Fear not: you don’t have to cancel all your carefully thought out plans. You can always postpone the big shindig to a date in the future! At the end of the day, you need to do what is right for you, but postponing still gives you plenty of options and doesn’t completely write off everything you had planned for your wedding day.

As long as you feel like postoning instead of canceling is right for you, you can start by notifying your vendors, even if you don’t have all the new details hammered out just yet. The sooner you reach out to your venue, photographer, and other major players, the more likely you will have the new dates you’re eyeing available for all involved.

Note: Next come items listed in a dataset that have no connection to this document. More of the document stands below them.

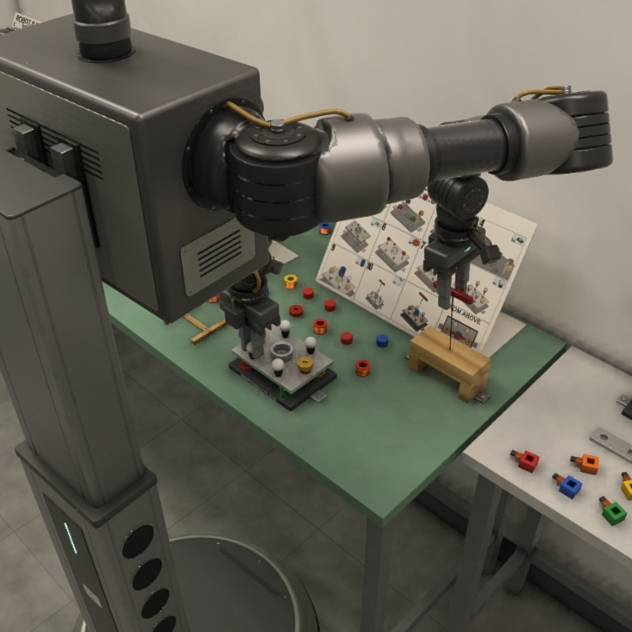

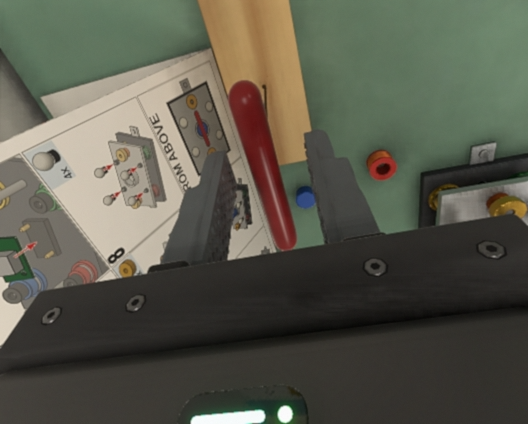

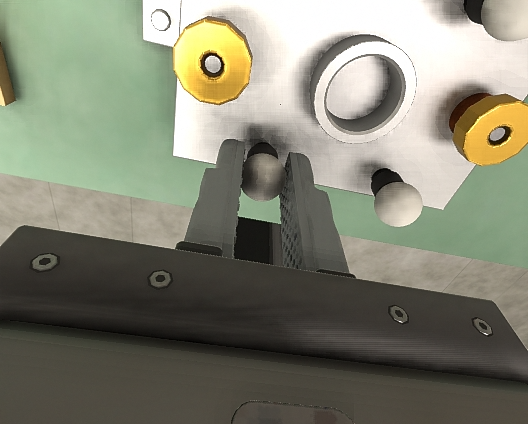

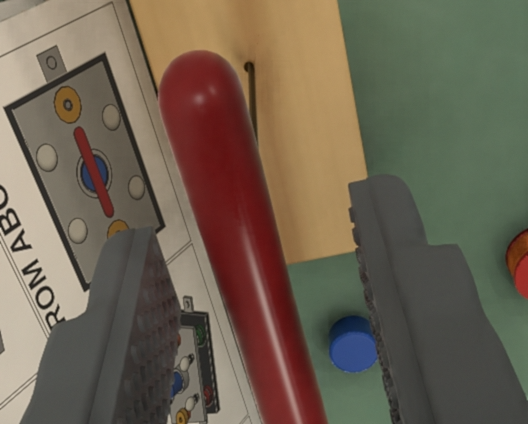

Personally, I’m working with every single client I have to be sure I’m available for their new date, not charging change fees for postponement, and I offer to help coordinate other vendors so very little has to actually change save for the date of your wedding. Be sure to communicate with your vendors clearly, but also understand we are all doing our best and most of us are as uncertain as you are.

Be sure when you discuss your plans with your vendors that you look at all options. Most vendors are happy to move dates with no fees and are willing to photograph on non-Saturday days. Consider a Friday or a Sunday wedding or even a weekday wedding in order to keep the same vendors. Having some flexibility on the day of the week may keep having to change more plans at bay.

After you have a solid plan in place (or as solid as any plan can be from now until the end of time, amirite?), feel free to start letting your guests know. You can definitely send out additional information via snail mail or you can simply start a Facebook group or send out a mass email. Keeping guests in the loop via technology is helpful because you can make changes as the situation evolves, which it totally has the capacity to do.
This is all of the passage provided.